The legislation, championed by the ruling Democratic Party of Korea, cleared the plenary session with 180 votes in favor and two abstentions from the minor New Reform Party, while the main opposition People Power Party lawmakers staged a boycott in protest.

Under the new rules, large listed companies with assets exceeding 2 trillion won ($1.44 billion) must adopt a cumulative voting system, and the number of audit committee members elected separately from controlling shareholders will increase from one to at least two. These measures were not included in an earlier, bipartisan revision passed last month.

Cumulative voting enables shareholders to concentrate multiple votes on preferred director candidates, increasing the influence of minority investors. Meanwhile, the expanded separate election of audit committee members limits the dominance of major shareholders over board oversight.

The legislation builds on a July amendment that extended directors’ fiduciary duties to all shareholders, part of President Lee Jae Myung’s broader plan to reform corporate governance and address the so-called Korea discount, where domestic stocks have traditionally traded below their fundamental value.

This latest reform comes as the Democratic Party-controlled Assembly passed a series of high-profile bills this month, including measures revamping public broadcaster governance and the “Yellow Envelope” bill, which secures bargaining rights for subcontracted workers.

The bill also strengthens board oversight through a broader application of the 3 percent rule, which restricts the largest shareholders and related parties to 3 percent of the vote when electing audit committee members.

Previously, the cap applied only to internal directors; it will now extend to independent directors as well.

Lawmakers also agreed to replace the term “outside director” with “independent director,” a symbolic but pointed reminder that directors must act independently of management influence.

Business lobbies voiced alarm.

Korea’s eight major business associations — including the Federation of Korean Industries, Korea Chamber of Commerce and Industry, Korea Enterprises Federation and Korea International Trade Association — issued a joint statement expressing “deep regret” at the reform.

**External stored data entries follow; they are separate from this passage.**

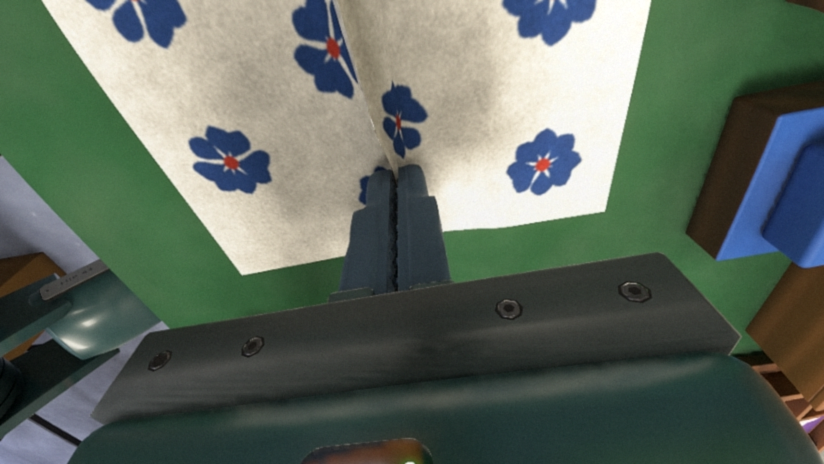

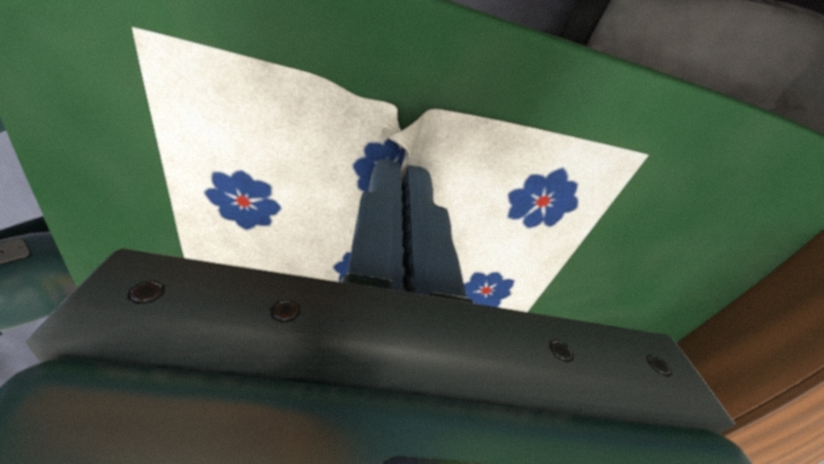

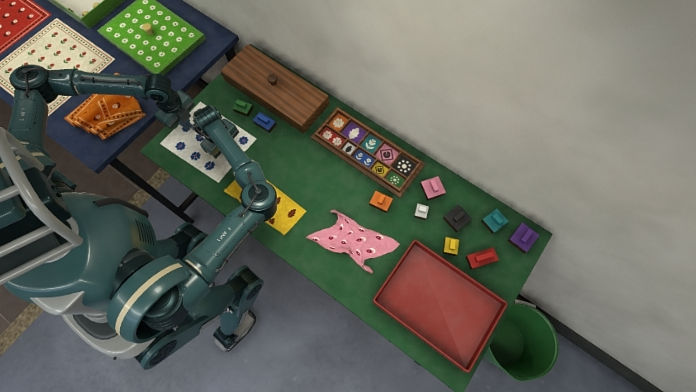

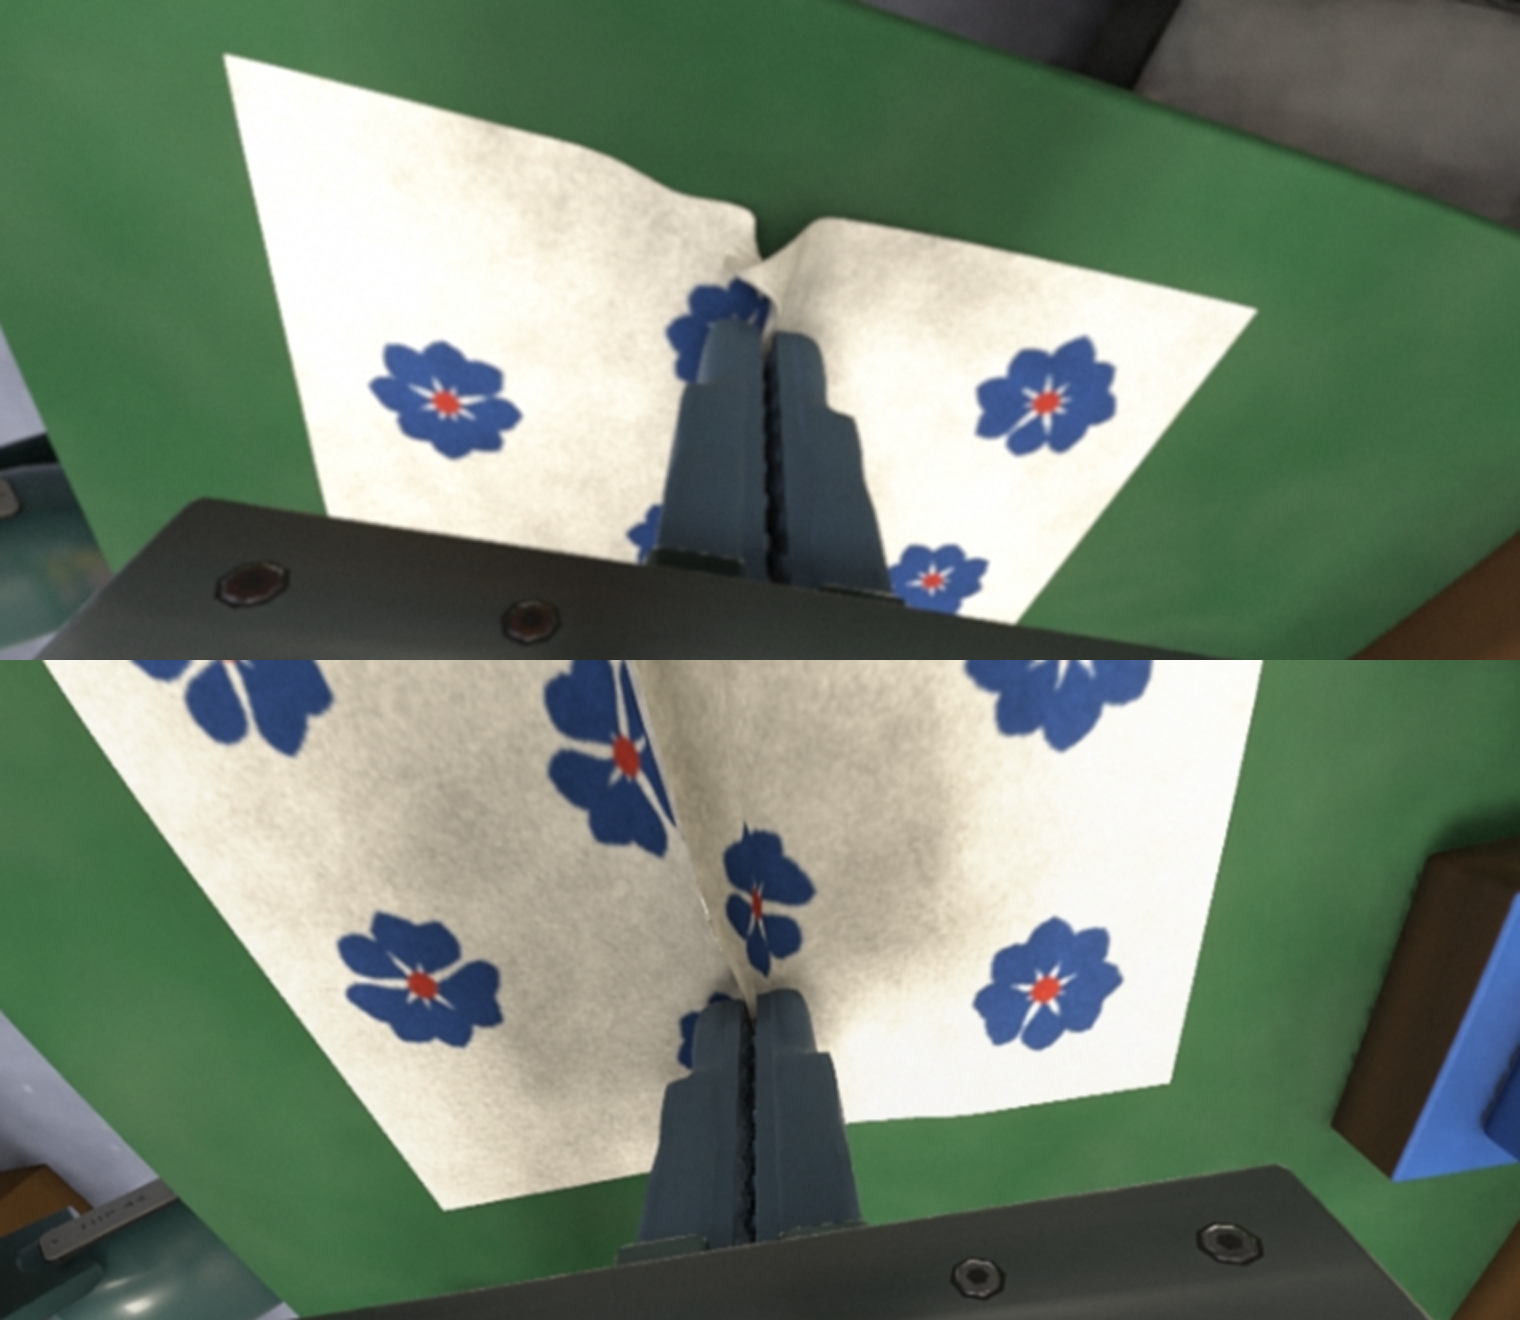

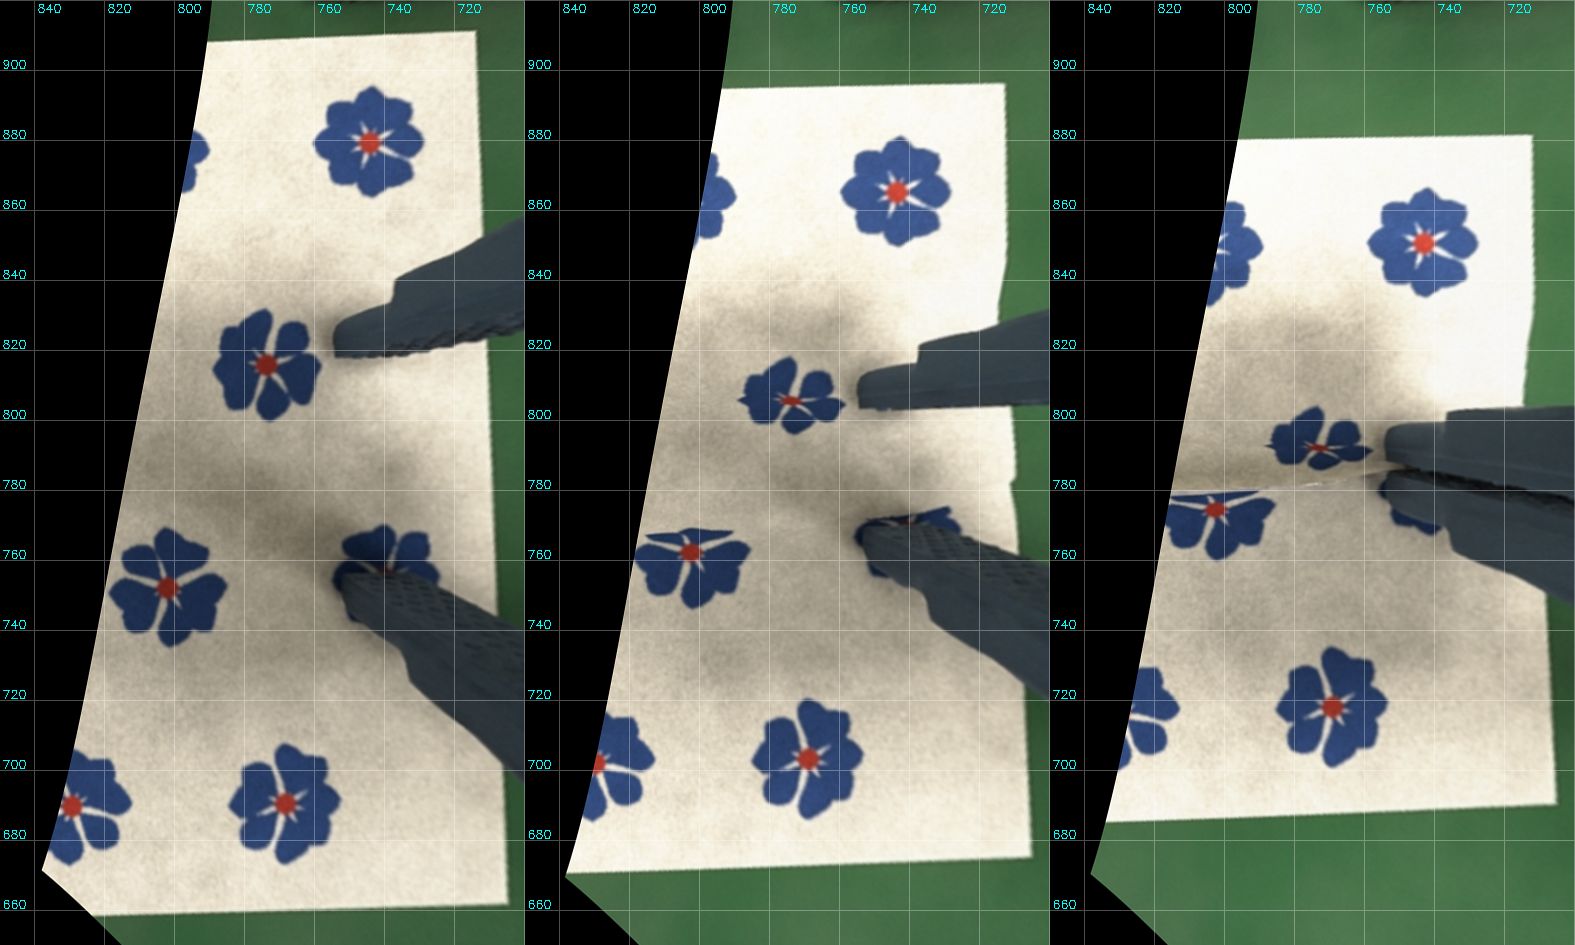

They warned that directors could become overly cautious in the face of shareholder sentiment and potential lawsuits, deterring long-term investments and leaving firms exposed to activist campaigns.

“Aligning the interests of all shareholders is practically difficult,” said one industry official who requested anonymity.

They also criticized the lack of safeguards, such as codifying the business judgment rule to shield directors from liability when acting in good faith or revising Korea’s expansive breach of trust provisions that have historically exposed executives to criminal charges for management decisions.

“Without complementary protections, the strengthened 3 percent rule raises the risk of speculative forces capturing audit committees,” the groups said.

The legislation fulfills a campaign pledge by President Lee, who vowed to lift Korea’s benchmark Kospi toward 5,000 by tackling the “Korea discount” that has long undervalued the nation’s equities.

His Democratic Party pushed the measure through against resistance from the conservative People Power Party, which opposed the 3 percent rule until a last-minute bipartisan compromise.

More contentious proposals — including mandatory cumulative voting for director elections and increasing the number of audit committee members elected separately from controlling shareholders from one to two — were deferred for future hearings.

The current passage follows a failed attempt earlier this year, when an earlier version of the bill passed but was vetoed by then-acting President Han Duck-soo. This time, Lee’s liberal bloc had the numbers to overcome resistance.

For investors, the reform signals a structural shift toward global standards of corporate governance. For Korea’s corporate titans, it marks a tilt toward shareholder primacy at the expense of entrenched management rights — raising the prospect of more litigation, activist pressure and contested boardrooms.

“We agree with the bill’s purpose of revitalizing the capital market and establishing a fairer business environment,” the business groups said. “But the absence of defenses for management rights risks undermining stability and discouraging investment.”